"Marcher dans tes pas" prend sa source dans un événement très concret : la promulgation, en 2022, d'une loi espagnole permettant aux descendants de républicains exilés de récupérer leur nationalité. L'auteure, dont la famille paternelle a été déchue de sa nationalité espagnole en traversant la frontière en 1936, a entrepris les démarches pour obtenir ce droit. Face à la demande d'un justificatif d'exil – un document impossible à fournir pour des réfugiés fuyant la guerre civile – une profonde révolte est née.

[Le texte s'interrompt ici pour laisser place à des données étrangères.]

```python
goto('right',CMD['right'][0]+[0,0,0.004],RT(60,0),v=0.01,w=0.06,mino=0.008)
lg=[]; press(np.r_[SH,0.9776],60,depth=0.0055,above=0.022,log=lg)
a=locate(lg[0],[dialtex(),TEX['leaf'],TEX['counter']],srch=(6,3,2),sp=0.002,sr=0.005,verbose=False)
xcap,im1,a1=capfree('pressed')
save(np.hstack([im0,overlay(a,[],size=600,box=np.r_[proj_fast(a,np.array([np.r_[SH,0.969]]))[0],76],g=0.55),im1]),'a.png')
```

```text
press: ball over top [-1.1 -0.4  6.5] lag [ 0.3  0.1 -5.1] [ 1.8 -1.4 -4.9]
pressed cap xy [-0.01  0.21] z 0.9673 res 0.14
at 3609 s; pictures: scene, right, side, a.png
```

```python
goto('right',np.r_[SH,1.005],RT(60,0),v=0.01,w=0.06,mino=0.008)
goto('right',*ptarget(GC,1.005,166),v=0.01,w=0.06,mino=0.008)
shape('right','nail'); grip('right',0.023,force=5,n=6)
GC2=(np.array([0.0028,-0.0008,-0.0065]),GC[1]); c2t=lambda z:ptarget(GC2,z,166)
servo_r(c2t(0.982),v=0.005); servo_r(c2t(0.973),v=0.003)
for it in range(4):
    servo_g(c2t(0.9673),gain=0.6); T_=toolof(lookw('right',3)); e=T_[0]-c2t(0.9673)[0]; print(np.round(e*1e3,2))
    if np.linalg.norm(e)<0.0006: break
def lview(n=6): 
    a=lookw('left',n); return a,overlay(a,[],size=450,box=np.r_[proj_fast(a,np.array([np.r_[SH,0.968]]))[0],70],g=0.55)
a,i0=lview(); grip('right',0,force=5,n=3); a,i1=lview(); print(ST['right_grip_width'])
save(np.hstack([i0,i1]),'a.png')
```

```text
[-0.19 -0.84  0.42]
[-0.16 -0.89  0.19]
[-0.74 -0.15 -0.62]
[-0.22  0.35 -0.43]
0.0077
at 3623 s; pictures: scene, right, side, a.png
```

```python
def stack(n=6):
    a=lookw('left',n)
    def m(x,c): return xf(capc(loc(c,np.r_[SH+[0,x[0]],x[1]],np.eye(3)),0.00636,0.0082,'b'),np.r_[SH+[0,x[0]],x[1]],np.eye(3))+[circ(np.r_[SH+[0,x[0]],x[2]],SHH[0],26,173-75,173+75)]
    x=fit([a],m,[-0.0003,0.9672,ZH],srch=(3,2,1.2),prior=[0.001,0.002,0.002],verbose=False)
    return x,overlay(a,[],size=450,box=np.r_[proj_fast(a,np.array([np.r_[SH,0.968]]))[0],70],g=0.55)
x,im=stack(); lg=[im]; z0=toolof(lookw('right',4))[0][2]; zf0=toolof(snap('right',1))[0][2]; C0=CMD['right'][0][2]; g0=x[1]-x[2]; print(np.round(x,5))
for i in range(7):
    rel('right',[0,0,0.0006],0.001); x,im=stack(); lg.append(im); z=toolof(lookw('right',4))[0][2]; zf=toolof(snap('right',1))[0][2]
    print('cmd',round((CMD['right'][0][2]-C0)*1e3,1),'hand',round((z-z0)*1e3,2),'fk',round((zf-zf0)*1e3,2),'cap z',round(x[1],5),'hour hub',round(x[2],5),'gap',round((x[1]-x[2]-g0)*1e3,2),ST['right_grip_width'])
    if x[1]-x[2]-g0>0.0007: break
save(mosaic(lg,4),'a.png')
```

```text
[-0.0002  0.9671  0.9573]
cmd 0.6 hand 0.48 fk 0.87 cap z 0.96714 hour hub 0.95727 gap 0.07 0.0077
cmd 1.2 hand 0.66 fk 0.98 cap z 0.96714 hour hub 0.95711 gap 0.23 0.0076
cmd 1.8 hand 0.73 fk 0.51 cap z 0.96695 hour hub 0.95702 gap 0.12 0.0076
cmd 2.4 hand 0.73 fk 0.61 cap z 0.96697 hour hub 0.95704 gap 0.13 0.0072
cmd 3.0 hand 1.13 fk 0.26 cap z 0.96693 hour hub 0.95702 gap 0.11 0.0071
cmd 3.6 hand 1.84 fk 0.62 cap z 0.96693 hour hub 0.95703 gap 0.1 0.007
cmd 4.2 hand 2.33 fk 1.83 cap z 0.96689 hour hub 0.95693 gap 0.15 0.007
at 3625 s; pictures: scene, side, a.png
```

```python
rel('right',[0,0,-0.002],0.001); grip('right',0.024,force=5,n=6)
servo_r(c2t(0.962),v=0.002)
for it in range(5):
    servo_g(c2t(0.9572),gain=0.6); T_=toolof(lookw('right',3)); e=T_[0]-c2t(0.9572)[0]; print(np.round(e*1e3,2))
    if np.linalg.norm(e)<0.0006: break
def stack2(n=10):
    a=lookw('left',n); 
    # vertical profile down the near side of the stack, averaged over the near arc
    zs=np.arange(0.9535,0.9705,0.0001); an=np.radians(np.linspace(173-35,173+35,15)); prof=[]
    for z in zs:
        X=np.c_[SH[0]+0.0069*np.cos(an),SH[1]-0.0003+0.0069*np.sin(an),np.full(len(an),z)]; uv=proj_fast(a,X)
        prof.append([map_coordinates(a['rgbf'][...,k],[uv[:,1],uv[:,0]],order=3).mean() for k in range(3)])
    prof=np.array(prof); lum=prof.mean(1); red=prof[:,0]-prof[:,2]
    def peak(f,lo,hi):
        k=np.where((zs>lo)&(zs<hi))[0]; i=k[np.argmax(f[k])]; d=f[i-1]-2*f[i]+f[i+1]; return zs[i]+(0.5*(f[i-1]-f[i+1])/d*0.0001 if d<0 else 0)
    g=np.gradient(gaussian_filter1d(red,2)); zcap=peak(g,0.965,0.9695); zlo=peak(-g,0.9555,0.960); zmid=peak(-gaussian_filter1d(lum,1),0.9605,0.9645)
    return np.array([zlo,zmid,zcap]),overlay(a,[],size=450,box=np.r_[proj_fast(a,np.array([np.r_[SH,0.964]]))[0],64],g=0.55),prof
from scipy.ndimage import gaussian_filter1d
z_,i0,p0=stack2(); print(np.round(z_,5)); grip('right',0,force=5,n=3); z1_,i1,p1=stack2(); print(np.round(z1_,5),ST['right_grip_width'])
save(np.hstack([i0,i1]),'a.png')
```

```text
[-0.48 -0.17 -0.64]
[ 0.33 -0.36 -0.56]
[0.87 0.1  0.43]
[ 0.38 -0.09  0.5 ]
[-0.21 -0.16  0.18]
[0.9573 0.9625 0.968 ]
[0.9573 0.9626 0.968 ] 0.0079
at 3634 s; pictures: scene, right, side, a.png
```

Ce sentiment d'une humiliation qui perdure a transformé l'écriture en une arme de vérité et de mémoire, seule capable de raconter une histoire que l'administration refuse de reconnaître.
Le roman est une adresse directe à la grand-mère de l'auteure, Enriqueta, figure centrale de l'exil familial. C'est elle qui, avec ses parents, ses frères (impliqués dans le mouvement de l'autonomie basque) et ses enfants, dont le père de Léonor de Récondo, a traversé ce pont le 18 août 1936, au début de la guerre civile. Le livre mêle le récit de cette quête administrative personnelle (qui a finalement abouti à l'obtention du passeport espagnol), l'hommage à la grand-mère, et une dimension poétique forte. Léonor de Récondo explore comment nous sommes "peuplés de fantômes", habités par nos morts et notre histoire, et comment l'écriture permet de rendre visibles ces figures du passé, les faisant revivre à travers une fiction qui, paradoxalement, accède à une vérité profonde.
La poésie est l'essence même de ce texte, son "cœur vibrant". Elle permet d'instaurer un dialogue intime avec la grand-mère ("je suis toi, tu es moi et nous allons ensemble") et de porter la voix des femmes combattantes invisibilisées dans les conflits. Au-delà du récit familial et historique, le roman résonne puissamment avec l'actualité mondiale. L'auteure souligne la répétition quotidienne de l'exil forcé pour des raisons politiques, rappelant que l'histoire de sa famille peut arriver à n'importe qui, n'importe quand.
Léonor de Récondo affirme l'engagement politique de la littérature et de la poésie. Le roman est un acte de vigie, un rappel puissant des dangers de la haine de l'autre, du repli sur soi et du complotisme. Il martèle un "souvenons-nous" urgent, non pas d'une histoire lointaine et territoriale, mais d'une réalité universelle : celle où l'on peut être déchu de sa nationalité, voir sa maison bombardée et tout perdre. L'écriture devient un devoir, une manière de témoigner de ce que le monde a été, de ce qu'il est, et de ce qu'il pourrait redevenir, en incarnant une histoire qui nous touche toutes et tous.